A Flexible Spending Account (FSA) can be an excellent tool for managing your out-of-pocket medical costs using pre-tax money. This means you can save money by setting aside funds to cover medical expenses not covered by insurance. If you're new to FSAs, you might be unsure about how much you should contribute.
If you don't contribute enough, you'll quickly deplete your funds and end up paying the remaining costs with post-tax dollars. On the other hand, contributing too much could result in losing any unused funds by the end of the year.
To determine how much to contribute to your FSA, consider the medical expenses you expect in the upcoming year, suggests Myles Ma, a health care expert at the insurance comparison site Policygenius. Create a list of doctor visits, therapy sessions, prescriptions, dental copays, eye appointments, glasses, contact lenses, and any other health-related expenses you anticipate for the year, as Ma recommends.
If you didn’t keep track of your spending in these areas this year, consider the essential medical services you’re likely to need in the upcoming year. This could include a routine physical, a visit to the doctor for a lingering cold, two dental cleanings, and a new pair of glasses.
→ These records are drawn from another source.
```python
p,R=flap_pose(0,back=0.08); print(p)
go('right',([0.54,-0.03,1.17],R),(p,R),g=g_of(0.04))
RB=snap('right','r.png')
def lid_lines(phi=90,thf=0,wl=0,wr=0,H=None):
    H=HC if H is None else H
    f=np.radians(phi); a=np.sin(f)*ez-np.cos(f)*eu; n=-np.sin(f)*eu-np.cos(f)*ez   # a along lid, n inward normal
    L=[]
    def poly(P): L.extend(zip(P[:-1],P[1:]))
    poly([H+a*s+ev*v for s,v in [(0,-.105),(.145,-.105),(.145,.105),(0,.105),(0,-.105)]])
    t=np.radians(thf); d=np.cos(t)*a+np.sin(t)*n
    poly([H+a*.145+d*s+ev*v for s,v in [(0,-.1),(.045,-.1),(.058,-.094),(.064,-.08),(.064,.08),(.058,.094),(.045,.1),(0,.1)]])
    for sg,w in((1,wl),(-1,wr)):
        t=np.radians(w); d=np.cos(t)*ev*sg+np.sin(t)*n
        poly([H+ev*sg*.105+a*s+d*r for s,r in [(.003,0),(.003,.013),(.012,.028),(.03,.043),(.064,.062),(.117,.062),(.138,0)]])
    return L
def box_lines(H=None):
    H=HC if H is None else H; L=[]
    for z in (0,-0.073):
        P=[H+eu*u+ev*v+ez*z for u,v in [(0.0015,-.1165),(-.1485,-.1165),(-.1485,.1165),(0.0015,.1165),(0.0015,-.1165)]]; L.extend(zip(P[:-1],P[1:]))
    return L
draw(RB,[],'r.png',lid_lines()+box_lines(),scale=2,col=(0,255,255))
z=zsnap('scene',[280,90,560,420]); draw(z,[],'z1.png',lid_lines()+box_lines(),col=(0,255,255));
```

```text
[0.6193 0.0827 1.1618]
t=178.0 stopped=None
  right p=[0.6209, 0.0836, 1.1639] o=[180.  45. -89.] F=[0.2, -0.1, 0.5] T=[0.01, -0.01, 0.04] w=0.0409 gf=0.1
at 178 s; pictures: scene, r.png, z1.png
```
For more complex medical needs, you may want to factor in additional FSA-eligible expenses like pain relievers, sunscreen, allergy medication, and contraceptives.
For estimating your medical or dependent care expenses, I recommend Cigna’s calculator, which guides you through the process and helps you determine the ideal contribution amount.
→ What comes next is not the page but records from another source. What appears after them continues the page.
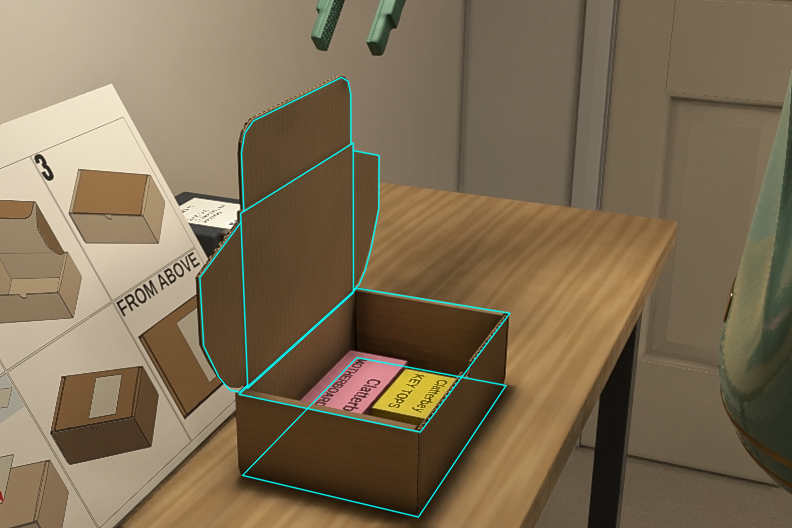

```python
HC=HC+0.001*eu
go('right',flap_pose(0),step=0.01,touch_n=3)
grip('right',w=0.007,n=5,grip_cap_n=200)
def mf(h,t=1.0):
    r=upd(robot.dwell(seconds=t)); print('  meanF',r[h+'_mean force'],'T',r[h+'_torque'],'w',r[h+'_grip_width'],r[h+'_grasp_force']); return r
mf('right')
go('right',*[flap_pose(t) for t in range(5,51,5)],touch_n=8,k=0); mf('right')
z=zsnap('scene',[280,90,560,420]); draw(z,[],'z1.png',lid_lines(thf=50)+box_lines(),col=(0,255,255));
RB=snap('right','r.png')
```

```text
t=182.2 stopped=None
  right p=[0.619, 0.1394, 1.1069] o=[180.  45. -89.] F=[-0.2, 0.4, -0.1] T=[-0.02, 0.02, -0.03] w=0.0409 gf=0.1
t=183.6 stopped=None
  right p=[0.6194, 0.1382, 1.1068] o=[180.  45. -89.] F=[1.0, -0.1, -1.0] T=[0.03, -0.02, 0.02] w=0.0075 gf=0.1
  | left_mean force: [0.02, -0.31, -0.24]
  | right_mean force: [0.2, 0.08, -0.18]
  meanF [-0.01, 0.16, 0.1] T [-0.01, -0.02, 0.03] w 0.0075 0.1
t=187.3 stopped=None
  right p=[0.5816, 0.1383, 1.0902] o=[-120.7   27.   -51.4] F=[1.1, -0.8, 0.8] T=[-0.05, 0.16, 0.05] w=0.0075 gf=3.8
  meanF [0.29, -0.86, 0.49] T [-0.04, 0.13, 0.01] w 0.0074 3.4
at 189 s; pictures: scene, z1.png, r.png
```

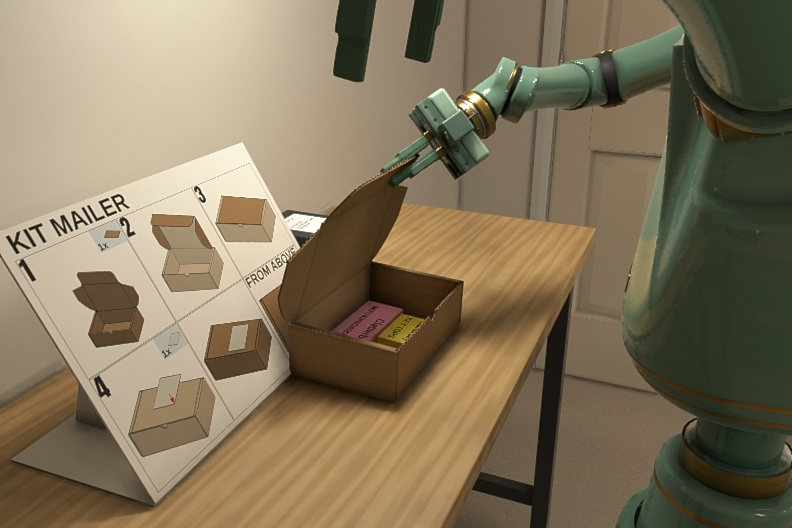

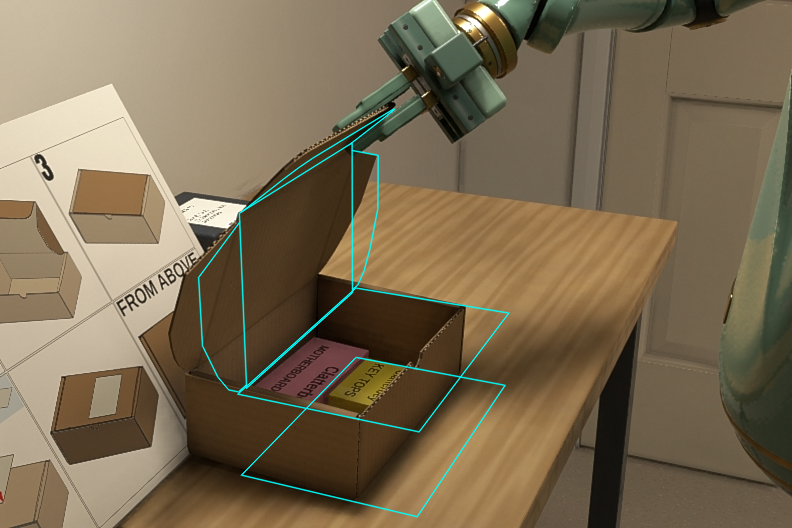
If your health insurance plan includes a deductible, Myles Ma advises that you should aim to have enough saved, between your savings and FSA, to cover that deductible. However, he cautions against overloading your FSA in preparation for worst-case scenarios. “Ensure that you're not contributing more than you can reasonably spend in your FSA, or else you’ll be left scrambling to buy hundreds of dollars’ worth of bandages at year-end,” he said. “Unlike an HSA, FSA funds typically do not carry over into the next year.” Ma emphasizes that contributing too much without a plan to spend it on covered expenses is one of the most common mistakes with FSAs.
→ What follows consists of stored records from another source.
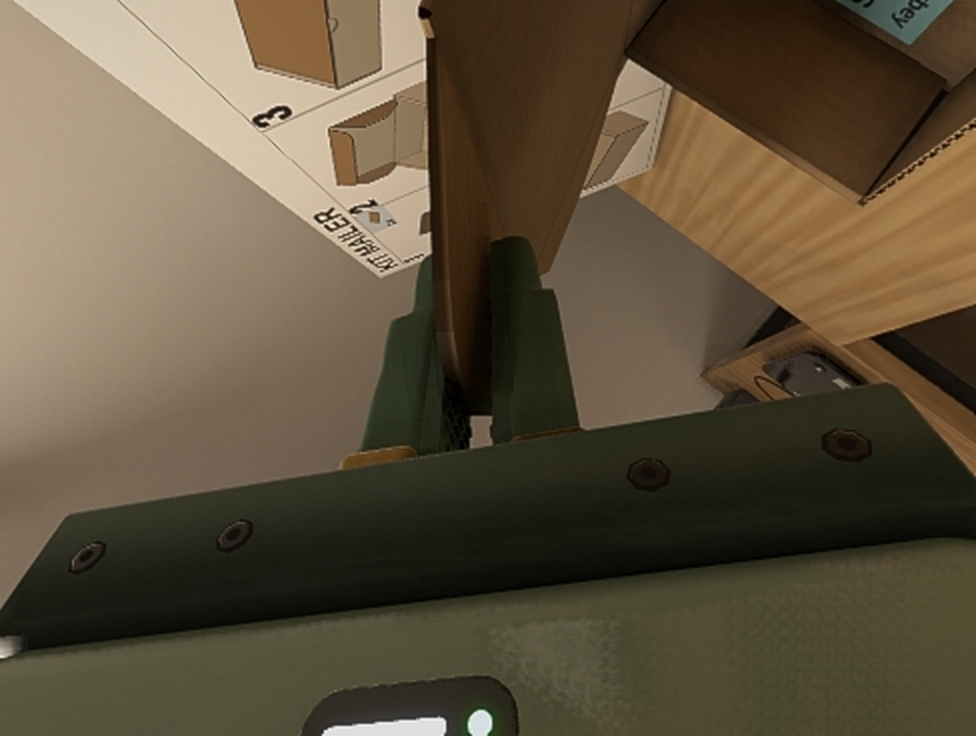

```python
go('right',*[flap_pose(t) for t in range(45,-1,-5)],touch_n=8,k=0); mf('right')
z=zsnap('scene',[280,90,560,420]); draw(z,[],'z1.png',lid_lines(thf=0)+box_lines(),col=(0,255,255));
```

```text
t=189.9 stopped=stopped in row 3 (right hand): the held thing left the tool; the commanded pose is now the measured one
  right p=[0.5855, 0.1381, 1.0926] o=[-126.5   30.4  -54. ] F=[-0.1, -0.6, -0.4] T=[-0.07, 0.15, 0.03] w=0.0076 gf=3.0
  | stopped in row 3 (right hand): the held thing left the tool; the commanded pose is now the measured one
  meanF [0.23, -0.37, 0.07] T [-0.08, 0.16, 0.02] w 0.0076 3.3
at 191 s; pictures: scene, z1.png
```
The maximum you can contribute to your FSA is $2,750 (or $5,000 for dependent care), so while you can't go too far with your contributions, it can still be a significant amount if you don't accurately estimate your eligible expenses for the year. Remember, some employers allow you to carry over up to $500 into the next year or give a 2.5-month grace period to use any remaining funds, but this option is not available with all employers.